Another artist that popped up was “A Taste of Honey”. These girls rock. There were guys in the band but the ladies with the instruments were the stars. They sang one of my favorite ballads to date: “Sukiyaki”. A Taste of Honey- Sukiyaki(1980)
**”Sukiyaki” was a ballad first sang by a Japanese artist, Kyu Sakamoto, who sadly died in a passenger airline jet disaster in Japan. “Sukiyaki” wasn’t the original title to this song and this song was mainly sang in Japanese; but “A Taste Of Honey” made this song their own by recording their own twist to it. This English version is not even the translation to the Japanese version. The music alone was adapted. This song brought back memories of my younger years. Another hit by this group that I like was “Boogie Oogie Oogie” the base rift was “off the chain” This was in the Disco era as well.
**For the record: The title of the song was changed from “Ue o Muite Arukou” (I will look up as I walk) to “Sukiyaki” since Sukiyaki was more recognizable to English speakers. Sukiyaki is a Japanese dish and nothing to do with the song. One columnist wrote: ” The re-titling was like issuing “Moon River” in Japan under the title “Beef Stew“.
Other songs to mention: “Blue on Blue” by Bobby Vinton or The Gals & Pals, “A Penny for your Thoughts” by Tavares, *”One and One by Hall & Oates, “Dominique” by The Singing Nun, “Ma Baker” by Boney M, “Always & Forever” by Heat Wave, “Those Oldies But Goodies”(Remind Me Of You) by Little Caesar & The Romans and many more. These songs trigger off some memories of my younger years. Some I can remember doing specific things in that time and place. Some, not at all.
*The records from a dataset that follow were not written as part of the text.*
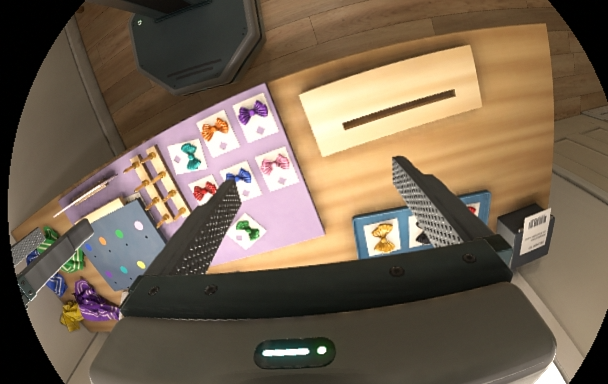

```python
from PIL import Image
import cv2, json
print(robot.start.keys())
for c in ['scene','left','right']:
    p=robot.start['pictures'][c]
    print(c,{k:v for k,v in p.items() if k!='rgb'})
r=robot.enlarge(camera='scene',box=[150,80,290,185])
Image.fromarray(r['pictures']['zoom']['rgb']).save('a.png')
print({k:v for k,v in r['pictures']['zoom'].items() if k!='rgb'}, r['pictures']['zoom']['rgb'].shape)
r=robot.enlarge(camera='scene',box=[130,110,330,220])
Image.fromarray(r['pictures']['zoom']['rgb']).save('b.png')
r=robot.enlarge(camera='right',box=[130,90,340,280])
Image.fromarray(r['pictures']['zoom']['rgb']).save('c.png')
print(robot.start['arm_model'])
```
**Thanks to YouTube for great content
**Ironically, two weeks ago, there was a free Japanese concert in the park in New York City Bryant Park. Music was great. The instruments used were Japanese work of art. So glad that I was there to learn a little more of Japan’s art and culture.
*I met John Oates from Hall & Oates a few years ago when he came to my place of employment. He was going to Billboard Magazine which was inside the building. I said, “Hey, you are John Oates”. He replied, “Indeed I am”. “I love your music”. “Thanks” he said. Don’t remember if we bumped fist or shook hands but that was that.
It is common to see the classics in commercials these days. I even heard a very old reggae in a commercial here in the US. It’s not even reggae but the earlier version before that. What’s that, Ska I believe. I’m born in Jamaica when Ska was about fading out and Reggae was on the rise. Ska triggers a memory that is unusually special to me. Ska was the foundation to the rise of great Reggae music.
It is so easy to hear the classics. Thanks to radio and television, retail stores, singing and dancing people in stores, people who’s earphones are too loud and the annoying trend where people are walking the streets playing music on their mini portable wireless speakers. Nevertheless, all these can trigger a memory. Once the music is in my head….it’s over.
Give me a great film. Food from my youth. Places. You name it. Nothing brings back memories than the music I heard in my childhood years.